When dehomogenizing the division by the w-component is a pretty handy property when returning to R³. When you apply homogeneous perspective Matrix of 4x4 on a vector you simply put the z component into the w component and let the dehomogenizing process (as in (6) ) perform the perspective divide. So you can setup the w-Component in a way that the division by w divides by z and also maps the values from 0 to 1 (basically you put the range of z-near to z-far values into a range floating points are precise at).
This is also described by Ravi Ramamoorthi in his Course CSE167 when he explains how to set up the perspective projection matrix.

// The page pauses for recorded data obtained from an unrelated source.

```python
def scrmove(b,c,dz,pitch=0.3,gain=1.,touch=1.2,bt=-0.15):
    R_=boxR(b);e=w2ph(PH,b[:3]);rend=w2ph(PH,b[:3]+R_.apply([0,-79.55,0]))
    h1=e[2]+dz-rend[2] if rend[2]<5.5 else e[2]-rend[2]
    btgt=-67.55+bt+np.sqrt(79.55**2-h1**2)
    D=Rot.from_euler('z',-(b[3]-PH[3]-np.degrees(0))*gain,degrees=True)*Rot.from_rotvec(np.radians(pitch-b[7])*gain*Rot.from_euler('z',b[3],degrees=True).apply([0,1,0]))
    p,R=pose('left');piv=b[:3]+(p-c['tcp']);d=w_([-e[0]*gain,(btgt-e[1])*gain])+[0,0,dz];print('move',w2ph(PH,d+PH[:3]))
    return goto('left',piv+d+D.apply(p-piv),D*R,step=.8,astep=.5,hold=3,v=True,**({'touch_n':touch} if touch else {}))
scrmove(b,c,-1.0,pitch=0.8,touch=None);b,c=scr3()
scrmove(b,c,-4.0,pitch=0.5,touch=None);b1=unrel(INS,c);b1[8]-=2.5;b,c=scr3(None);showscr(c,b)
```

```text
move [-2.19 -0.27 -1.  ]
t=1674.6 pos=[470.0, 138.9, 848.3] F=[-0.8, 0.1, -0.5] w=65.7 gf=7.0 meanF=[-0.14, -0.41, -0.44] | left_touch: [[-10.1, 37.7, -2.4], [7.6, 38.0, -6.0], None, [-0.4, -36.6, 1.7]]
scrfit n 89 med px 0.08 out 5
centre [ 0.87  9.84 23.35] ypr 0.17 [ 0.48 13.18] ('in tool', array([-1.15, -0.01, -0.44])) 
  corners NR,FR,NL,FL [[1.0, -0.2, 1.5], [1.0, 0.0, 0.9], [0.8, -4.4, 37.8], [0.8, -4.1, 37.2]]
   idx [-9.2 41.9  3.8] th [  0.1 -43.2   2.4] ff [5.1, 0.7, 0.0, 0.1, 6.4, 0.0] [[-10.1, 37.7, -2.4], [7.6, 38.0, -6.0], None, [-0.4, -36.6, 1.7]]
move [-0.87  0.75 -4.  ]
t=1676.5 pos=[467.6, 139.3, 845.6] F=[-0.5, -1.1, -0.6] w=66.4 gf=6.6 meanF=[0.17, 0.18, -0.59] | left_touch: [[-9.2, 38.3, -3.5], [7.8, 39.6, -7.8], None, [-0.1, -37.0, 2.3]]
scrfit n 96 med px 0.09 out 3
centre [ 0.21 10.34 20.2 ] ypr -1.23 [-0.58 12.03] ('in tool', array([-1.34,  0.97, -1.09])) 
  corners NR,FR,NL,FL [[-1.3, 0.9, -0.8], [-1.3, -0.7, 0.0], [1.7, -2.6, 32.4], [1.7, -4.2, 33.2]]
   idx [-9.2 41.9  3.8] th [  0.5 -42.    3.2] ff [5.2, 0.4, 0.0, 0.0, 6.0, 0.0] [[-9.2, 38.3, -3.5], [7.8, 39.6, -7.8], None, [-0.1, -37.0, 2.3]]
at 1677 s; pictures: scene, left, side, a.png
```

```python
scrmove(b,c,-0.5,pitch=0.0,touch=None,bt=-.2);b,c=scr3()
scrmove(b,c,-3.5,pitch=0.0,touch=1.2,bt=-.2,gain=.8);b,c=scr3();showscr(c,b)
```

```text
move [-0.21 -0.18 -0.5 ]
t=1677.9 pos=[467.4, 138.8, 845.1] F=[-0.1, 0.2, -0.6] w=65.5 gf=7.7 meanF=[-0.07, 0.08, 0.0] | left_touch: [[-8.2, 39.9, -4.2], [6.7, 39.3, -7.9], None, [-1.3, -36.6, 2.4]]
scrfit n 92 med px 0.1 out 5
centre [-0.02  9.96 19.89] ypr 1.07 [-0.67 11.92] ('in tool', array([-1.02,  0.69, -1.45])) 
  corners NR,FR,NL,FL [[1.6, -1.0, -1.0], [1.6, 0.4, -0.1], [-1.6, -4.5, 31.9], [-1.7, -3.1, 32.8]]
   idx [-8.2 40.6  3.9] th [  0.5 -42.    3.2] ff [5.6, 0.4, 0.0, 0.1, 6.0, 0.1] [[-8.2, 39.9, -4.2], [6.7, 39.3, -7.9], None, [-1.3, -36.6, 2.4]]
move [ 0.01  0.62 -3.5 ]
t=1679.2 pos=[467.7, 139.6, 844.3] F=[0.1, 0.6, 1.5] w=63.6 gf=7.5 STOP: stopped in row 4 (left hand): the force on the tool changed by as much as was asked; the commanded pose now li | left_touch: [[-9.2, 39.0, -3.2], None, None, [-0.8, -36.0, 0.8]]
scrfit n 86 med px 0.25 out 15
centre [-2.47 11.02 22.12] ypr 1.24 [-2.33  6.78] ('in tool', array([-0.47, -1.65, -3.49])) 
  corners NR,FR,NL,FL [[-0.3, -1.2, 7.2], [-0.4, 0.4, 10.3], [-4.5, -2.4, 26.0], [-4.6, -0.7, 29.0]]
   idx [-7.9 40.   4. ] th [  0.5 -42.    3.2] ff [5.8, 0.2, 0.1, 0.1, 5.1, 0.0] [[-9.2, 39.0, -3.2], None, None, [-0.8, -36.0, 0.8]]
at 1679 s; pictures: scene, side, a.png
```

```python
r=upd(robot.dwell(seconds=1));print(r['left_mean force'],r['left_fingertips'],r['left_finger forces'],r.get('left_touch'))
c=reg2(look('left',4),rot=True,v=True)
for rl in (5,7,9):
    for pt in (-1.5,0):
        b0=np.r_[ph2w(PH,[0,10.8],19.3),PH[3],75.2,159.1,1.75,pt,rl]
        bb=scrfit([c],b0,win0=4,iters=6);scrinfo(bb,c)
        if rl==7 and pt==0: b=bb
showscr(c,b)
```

I hope this helped to understand the rational of putting z into the w component. Sorry for my horrible formatting and lengthy text. Yet I hope it helped more than it confused.
Best of luck!
Actually, via standard notational convention from a 4x4 perspective matrix with sightline along a 'z' direction, 'w' differs by 1 from the distance ratio. Also that ratio, though interpreted correctly, is normally expressed as -z/d where 'z' is negative (therefore producing the correct ratio) because, again, in common notational convention, the camera is looking in the negative 'z' direction.
The reason for the offset by 1 needs to be explained. Many references put the origin at the image plane rather than the center of projection. With that convention (again with the camera looking along the negative 'z' direction) the distance labeled 'z' in the similar triangles diagram is thereby replaced by (d-z). Then substituting that for 'z' the expression for 'w' becomes, instead of 'z/d', (d-z)/d = [1-z/d]. To some these conventions may seem unorthodox but they are quite popular among analysts.